Magarik v Kraus
Earlier this year, a New York trial court presiding over a buyout dispute featuring an online wholesaler of faucets, sinks, and fixtures rebuffed the departing shareholder’s valuation. His expert’s discounted cash flow analysis collapsed on account of unreasonable projections that the company had used to secure a loan from a bank.
Dubious loan application
The company, founded in 2007, was an importer and distributor of sinks, faucets, plumbing fixtures, and accessories. It conducted online sales through retailers and, at the relevant time, was working on branding and getting major retailers such as Home Depot to feature its products. The company showed considerable early growth in sales (from $21 million in 2012 to $36 million in 2015) but also negative cash flow.
The petitioner owned 24% of the company’s shares. The other two owners (individual respondents) held a 25% and a 51% interest. After business relations broke down, the petitioner initially asked for dissolution of the company and damages. Under New York’s BCL 1118(a), the remaining owners elected to buy out the petitioner. The issue at trial was the fair value of the petitioner’s interest as of Sept. 20, 2015, the day before the petition was filed.
Both parties offered testimony from valuation experts who used both an income and a market approach but reached very different value conclusions. Under the income approach, the petitioner’s expert valued the company at $21.9 million; under the market approach, he arrived at a value of almost $38.8 million. Averaging the two values, he said the company was worth $30 million; the value of the petitioner’s interest (undiscounted) was $7.2 million. In contrast, the respondents’ expert, using a single-period capitalization method and cash flow, valued the company in the range of $5.9 million to over $6.1 million; under the market approach, using Pratt’s Stats (now DealStats), he generated a value range of between $5.3 million and $6.1 million. Giving greater weight to the income approach, he valued the company at $6.05 million.

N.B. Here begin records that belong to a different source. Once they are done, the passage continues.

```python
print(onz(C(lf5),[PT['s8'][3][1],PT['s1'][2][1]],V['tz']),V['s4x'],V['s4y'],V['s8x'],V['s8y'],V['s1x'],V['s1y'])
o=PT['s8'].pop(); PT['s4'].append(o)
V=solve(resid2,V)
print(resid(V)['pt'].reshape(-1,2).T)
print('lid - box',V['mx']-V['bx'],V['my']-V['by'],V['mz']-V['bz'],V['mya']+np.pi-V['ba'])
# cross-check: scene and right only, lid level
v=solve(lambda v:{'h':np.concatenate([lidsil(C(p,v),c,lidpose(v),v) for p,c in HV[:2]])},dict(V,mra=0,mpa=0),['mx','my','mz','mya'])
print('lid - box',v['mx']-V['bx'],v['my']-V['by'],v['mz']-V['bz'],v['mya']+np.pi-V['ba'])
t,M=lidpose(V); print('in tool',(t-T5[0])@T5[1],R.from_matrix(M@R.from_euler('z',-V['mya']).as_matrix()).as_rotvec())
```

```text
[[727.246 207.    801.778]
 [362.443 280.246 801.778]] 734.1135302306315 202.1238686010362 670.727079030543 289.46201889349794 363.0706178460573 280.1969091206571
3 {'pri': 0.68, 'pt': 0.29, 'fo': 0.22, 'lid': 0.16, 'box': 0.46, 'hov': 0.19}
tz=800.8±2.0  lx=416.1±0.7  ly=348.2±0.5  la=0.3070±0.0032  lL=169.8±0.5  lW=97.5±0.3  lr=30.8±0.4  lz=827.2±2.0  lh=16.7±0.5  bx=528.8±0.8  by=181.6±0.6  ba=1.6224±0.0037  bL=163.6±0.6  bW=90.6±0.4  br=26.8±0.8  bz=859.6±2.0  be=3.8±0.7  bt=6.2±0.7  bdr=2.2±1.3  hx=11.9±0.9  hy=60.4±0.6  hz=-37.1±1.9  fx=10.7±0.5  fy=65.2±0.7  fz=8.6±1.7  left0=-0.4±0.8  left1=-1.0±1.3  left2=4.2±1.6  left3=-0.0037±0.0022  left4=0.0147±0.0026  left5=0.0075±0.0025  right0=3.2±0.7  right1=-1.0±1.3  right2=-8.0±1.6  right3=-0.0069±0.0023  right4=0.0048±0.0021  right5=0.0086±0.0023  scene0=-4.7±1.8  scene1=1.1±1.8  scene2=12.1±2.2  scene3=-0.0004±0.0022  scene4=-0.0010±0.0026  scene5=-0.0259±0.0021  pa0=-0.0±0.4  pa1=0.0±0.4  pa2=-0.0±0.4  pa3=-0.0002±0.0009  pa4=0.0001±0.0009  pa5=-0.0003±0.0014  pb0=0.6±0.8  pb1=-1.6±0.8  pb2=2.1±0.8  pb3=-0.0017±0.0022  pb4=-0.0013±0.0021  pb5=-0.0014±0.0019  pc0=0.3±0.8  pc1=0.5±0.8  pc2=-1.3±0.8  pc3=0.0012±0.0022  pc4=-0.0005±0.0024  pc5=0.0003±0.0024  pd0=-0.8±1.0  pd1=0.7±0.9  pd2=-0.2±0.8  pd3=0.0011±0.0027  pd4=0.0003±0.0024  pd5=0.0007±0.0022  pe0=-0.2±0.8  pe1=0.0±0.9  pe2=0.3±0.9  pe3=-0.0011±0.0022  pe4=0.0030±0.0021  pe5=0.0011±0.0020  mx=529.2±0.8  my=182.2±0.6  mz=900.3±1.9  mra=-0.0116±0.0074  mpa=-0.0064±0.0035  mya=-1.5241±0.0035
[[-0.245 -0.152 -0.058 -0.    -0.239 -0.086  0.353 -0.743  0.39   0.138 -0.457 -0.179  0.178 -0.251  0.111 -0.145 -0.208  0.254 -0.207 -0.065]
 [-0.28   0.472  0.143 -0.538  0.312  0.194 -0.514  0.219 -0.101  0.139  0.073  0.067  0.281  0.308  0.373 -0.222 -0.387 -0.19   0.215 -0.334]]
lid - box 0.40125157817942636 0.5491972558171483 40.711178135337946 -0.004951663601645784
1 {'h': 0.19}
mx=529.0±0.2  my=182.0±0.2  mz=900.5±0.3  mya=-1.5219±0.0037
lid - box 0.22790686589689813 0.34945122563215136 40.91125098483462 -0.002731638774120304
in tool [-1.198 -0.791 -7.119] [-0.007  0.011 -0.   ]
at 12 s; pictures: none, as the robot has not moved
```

Projections were a major flash point in the valuation proceedings. The petitioner’s expert used a DCF model based on projected earnings the company had used a few months prior to the valuation date to qualify for a bank loan up to $7 million that could be extended to $10 million. The petitioner noted one of the respondents, a CFA who served as the company’s controller, prepared the projections. The projections and other representations from all owners to the bank put the value of the company at about $30 million. It’s a federal crime to provide false statements to a bank. The petitioner argued the bank relied on this information to grant the loan; he suggested that, therefore, this $30 million valuation must be credible.
The respondents’ expert noted that the company had never met a single projection, not in 2014 or 2015. Based on his examination of financial evidence, the projections were not reliable, making the opposing expert’s DCF model unreliable.
The court agreed
The success of the company, as shown by the rapid growth in sales, “was not as great as petitioner contended … nor was it accurately predictive of future success or of the true value of [the company],” the court said. It added that the projections “were, put mildly, ambitious, and, in fact, were overstated. In reality, the value of the business was never $30 million.”
The court declined to comment further on the statements made to the bank or their significance in obtaining the loan. But the court noted, “[T]he representations were not accurate.” It said the respondents’ expert used a sound methodology and provided “a realistic assessment” of the company’s fair value that was consistent with evidence as to the company’s “successful business model as well as its debt and cash flow issues.”
Adopting the $6.05 million valuation and applying a 5% DLOM, the court concluded the petitioner’s interest was worth about $1.4 million.